Kometa 109P/Swift-Tuttle

Kometa 109P/Swift-Tuttle to duży obiekt. Okrąża Słońce co 133 lata. Za każdy razem, gdy kometa zbliży się do Słońca, zrzuca z siebie część materii – lodowe jądro paruje pod wpływem ciepła tworząc za sobą długi warkocz. Kometa była ostatnio widziana w pobliżu Ziemi w 1992 roku i nie będzie widoczna aż do 2125 roku.

Jak twierdzi NASA, jest to największy znany obiekt, który wielokrotnie przelatywał obok Ziemi.
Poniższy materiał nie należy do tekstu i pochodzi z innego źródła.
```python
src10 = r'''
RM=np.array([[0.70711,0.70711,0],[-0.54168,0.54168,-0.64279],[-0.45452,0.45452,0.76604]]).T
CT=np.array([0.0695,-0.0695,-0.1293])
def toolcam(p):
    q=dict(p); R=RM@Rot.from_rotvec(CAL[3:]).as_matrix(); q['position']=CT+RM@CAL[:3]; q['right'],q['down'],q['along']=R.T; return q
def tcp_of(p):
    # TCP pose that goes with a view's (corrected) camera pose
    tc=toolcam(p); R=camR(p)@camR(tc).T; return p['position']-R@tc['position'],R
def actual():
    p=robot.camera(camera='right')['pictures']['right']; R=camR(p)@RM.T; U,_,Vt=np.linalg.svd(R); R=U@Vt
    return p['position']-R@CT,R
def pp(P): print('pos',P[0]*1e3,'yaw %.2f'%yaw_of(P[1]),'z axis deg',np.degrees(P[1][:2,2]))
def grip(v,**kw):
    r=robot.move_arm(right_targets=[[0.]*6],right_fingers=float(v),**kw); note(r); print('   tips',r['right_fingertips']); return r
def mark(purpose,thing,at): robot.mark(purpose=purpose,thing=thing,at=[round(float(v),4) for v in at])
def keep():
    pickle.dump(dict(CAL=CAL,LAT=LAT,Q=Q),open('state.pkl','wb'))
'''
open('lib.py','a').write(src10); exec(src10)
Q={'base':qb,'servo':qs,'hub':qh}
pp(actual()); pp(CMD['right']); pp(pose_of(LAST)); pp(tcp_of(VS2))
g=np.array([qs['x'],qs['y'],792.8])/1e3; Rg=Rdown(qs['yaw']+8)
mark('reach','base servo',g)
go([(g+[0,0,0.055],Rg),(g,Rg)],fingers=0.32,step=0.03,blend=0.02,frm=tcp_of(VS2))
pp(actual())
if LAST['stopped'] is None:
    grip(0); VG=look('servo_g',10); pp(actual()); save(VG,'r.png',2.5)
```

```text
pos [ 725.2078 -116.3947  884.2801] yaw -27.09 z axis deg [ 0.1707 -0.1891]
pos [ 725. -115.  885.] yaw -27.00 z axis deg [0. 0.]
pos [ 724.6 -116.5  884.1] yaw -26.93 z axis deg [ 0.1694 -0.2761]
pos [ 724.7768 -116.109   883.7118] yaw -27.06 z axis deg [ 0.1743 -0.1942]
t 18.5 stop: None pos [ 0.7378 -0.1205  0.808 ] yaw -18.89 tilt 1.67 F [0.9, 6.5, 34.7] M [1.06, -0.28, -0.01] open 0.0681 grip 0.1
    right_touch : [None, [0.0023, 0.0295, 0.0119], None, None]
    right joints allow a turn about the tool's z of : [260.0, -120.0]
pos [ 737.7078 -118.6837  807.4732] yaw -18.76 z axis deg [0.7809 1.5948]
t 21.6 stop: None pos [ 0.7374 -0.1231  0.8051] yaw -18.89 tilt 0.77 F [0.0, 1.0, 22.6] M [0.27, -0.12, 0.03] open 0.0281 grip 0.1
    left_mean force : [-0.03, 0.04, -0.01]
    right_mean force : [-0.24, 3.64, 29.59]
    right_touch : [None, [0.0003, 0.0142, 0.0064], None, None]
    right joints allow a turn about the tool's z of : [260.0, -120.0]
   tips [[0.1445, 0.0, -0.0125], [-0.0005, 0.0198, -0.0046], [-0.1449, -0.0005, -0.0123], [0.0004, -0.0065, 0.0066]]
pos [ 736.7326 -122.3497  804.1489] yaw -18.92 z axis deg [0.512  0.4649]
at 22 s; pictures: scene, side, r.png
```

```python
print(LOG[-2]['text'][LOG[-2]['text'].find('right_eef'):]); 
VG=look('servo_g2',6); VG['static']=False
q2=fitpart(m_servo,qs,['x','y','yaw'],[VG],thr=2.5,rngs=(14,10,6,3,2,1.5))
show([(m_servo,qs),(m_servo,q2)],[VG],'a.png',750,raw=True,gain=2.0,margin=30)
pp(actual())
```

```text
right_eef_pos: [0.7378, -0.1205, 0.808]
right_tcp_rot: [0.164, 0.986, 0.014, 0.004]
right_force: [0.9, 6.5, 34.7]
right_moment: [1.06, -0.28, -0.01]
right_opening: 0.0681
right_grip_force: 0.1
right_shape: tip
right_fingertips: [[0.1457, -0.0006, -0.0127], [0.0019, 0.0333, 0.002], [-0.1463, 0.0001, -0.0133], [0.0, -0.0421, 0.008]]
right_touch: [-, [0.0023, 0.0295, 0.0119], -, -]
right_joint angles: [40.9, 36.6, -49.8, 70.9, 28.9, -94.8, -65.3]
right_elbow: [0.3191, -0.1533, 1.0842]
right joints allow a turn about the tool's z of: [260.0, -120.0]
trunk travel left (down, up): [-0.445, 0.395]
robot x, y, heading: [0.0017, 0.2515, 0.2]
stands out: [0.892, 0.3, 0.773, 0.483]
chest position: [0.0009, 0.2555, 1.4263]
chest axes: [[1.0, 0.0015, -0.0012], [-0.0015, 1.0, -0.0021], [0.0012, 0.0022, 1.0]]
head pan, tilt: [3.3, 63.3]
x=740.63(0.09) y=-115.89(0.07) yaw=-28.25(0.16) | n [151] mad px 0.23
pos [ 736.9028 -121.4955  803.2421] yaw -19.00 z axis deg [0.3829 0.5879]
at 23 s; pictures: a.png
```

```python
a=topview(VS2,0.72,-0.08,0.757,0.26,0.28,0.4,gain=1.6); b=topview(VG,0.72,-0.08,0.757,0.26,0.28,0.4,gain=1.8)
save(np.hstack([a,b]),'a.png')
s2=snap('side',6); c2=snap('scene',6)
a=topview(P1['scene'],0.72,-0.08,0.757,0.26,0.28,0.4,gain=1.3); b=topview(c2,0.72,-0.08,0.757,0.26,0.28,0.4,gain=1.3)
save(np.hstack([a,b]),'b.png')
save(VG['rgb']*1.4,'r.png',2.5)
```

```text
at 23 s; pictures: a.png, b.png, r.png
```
Kometa znajduje się na ścieżce przecinającej orbitę naszej planety, co zagraża kosmiczną kolizją z Ziemią lub Księżycem. Jednak według obliczeń astronomów nie ma się czego obawiać, gdyż nie nastąpi to w obecnym tysiącleciu.

Jądro komety 109P/Swift-Tuttle ma około 26 kilometrów szerokości. Dla porównania, asteroida Chicxulub, która uderzyła w Ziemię 65 milionów lat temu i doprowadziła do wyginięcia dinozaurów, mierzyła zaledwie 12 km średnicy.

Perseidy

Każdy deszcz meteorów nosi nazwę od punktu na niebie, z którego meteory wydają się nadlatywać. W przypadku Perseidów jest to konstelacja Perseusza. Perseidy są widoczne na całym globie, ale najlepsze warunki do obserwacji są zwykle na półkuli północnej.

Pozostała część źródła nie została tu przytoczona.